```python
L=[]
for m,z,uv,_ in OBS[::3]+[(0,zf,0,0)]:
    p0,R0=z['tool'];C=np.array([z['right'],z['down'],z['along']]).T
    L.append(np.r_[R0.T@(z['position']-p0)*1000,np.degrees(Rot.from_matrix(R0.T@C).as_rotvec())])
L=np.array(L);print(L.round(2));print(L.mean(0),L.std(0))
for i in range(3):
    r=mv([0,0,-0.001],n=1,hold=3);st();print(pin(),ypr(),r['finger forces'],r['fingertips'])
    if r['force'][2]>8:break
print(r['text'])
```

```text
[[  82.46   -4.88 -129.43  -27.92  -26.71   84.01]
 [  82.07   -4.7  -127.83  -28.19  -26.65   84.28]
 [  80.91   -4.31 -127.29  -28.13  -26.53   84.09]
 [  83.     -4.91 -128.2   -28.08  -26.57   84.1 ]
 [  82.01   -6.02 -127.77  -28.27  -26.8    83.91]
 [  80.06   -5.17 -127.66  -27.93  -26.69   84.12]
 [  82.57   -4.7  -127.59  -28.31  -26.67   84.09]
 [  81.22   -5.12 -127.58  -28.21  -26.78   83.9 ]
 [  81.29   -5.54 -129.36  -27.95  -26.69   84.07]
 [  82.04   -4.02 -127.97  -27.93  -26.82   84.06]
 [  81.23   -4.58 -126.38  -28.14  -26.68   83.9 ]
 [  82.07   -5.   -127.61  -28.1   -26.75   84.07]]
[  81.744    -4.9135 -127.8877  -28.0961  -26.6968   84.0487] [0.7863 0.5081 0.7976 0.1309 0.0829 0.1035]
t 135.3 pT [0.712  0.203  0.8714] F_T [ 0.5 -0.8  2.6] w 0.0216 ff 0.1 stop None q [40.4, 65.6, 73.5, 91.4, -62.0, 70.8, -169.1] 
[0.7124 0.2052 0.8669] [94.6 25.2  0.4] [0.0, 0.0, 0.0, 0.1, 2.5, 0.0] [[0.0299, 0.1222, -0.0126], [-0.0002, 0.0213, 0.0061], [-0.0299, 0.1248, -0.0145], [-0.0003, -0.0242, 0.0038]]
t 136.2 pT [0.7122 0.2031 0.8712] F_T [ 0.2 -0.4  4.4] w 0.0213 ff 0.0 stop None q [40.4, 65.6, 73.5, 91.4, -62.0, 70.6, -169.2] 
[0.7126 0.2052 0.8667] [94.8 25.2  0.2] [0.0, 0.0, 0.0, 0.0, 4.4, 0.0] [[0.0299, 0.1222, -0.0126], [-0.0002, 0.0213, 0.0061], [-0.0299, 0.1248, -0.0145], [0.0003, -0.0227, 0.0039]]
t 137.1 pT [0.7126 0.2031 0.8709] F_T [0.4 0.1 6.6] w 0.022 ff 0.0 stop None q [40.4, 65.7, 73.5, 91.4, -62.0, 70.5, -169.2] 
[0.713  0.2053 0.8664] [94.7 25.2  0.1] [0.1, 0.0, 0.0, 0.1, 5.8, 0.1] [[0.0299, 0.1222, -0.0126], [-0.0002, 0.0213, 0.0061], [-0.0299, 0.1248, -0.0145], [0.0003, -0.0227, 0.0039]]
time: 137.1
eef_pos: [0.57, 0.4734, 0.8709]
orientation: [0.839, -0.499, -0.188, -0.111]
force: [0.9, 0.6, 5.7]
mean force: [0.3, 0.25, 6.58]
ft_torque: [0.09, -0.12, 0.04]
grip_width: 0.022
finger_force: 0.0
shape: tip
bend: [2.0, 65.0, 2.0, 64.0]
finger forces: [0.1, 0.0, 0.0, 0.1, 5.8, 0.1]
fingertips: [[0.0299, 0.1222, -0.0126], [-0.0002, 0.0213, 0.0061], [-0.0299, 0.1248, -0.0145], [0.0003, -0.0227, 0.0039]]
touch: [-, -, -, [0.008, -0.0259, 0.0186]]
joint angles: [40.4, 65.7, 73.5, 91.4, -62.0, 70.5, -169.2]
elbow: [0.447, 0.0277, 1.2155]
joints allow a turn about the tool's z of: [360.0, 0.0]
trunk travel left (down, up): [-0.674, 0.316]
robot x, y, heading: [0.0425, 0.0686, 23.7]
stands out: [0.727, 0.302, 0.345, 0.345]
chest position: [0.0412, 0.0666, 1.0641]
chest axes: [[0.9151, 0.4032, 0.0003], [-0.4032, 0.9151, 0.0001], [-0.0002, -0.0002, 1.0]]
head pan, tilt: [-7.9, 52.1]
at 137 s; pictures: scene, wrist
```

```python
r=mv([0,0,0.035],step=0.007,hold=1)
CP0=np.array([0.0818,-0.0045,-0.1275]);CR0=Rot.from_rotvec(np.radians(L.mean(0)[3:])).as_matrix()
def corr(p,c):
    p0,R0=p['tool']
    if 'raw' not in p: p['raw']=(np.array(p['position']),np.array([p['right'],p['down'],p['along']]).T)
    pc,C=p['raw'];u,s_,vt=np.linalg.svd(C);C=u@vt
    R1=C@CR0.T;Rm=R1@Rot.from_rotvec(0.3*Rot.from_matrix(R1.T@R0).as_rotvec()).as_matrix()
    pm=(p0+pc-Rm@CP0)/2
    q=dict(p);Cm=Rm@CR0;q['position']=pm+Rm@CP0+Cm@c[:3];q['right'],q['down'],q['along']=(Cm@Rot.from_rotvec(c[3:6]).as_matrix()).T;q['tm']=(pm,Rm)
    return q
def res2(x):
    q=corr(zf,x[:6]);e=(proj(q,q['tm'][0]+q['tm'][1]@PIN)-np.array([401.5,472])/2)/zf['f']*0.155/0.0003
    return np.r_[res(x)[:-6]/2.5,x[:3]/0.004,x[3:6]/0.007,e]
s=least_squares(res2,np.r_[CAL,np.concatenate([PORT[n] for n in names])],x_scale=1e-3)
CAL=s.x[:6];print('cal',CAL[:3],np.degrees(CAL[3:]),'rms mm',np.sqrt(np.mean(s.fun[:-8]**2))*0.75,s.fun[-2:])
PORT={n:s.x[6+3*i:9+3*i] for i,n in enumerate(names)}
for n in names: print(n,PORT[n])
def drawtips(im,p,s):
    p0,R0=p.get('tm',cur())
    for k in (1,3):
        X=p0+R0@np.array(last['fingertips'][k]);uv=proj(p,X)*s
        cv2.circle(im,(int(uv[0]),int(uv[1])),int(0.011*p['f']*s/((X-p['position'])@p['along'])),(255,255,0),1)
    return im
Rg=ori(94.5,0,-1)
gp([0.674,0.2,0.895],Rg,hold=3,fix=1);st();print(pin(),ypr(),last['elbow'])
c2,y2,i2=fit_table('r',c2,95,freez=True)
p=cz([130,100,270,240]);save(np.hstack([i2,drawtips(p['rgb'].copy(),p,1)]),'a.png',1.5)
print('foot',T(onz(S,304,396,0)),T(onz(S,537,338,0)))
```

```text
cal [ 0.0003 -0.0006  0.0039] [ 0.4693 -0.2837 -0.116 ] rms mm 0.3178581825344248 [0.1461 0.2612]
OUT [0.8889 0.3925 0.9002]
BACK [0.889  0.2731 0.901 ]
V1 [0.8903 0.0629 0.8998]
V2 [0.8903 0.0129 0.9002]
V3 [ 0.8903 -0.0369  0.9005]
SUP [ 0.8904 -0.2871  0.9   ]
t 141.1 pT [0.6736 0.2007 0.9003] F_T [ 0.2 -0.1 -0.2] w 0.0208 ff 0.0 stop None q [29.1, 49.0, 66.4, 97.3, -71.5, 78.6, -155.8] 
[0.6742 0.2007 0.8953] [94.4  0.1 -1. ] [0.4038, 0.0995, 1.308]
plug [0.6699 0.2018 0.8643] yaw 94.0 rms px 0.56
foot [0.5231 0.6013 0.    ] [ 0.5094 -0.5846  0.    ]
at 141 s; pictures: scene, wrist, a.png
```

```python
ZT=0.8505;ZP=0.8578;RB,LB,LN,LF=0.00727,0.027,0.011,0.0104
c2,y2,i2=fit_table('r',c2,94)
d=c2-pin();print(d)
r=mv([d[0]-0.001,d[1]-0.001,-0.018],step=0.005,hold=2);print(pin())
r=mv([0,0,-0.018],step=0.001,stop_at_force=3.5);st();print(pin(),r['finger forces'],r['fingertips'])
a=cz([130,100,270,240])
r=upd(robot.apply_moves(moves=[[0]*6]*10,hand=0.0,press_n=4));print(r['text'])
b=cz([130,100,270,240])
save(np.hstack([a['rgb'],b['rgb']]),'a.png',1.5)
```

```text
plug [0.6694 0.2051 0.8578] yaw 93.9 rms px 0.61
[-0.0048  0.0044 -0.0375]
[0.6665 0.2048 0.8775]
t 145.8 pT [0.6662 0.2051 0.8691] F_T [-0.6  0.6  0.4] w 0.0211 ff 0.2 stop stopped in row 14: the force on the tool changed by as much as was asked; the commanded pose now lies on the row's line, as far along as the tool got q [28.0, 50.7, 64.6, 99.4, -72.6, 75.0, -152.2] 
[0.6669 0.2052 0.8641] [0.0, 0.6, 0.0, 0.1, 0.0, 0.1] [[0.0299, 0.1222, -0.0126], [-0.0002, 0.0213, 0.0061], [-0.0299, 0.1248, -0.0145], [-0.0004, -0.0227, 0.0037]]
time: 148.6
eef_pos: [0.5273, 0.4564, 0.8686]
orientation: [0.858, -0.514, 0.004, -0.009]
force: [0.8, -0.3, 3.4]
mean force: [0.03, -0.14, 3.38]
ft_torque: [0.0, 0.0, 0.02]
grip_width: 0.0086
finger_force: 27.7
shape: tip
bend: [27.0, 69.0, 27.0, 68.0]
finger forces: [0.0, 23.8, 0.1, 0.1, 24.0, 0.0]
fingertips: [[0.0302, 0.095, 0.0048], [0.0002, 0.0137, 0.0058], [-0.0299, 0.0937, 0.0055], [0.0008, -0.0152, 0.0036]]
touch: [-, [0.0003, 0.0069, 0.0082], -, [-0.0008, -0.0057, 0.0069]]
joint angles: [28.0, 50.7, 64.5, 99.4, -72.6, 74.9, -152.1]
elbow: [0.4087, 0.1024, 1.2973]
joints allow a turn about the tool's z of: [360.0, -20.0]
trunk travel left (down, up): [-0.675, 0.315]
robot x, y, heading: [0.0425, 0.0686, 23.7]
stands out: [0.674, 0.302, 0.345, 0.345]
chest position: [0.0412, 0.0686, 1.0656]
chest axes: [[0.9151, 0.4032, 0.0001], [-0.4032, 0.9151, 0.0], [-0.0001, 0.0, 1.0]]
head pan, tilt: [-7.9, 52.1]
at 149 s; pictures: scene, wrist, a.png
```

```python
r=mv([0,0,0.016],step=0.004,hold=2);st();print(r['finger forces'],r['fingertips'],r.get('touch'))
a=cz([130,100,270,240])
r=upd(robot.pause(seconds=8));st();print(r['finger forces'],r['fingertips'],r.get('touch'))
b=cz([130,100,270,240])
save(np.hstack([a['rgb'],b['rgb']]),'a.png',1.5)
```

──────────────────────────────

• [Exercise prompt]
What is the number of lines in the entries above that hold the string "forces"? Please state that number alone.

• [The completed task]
6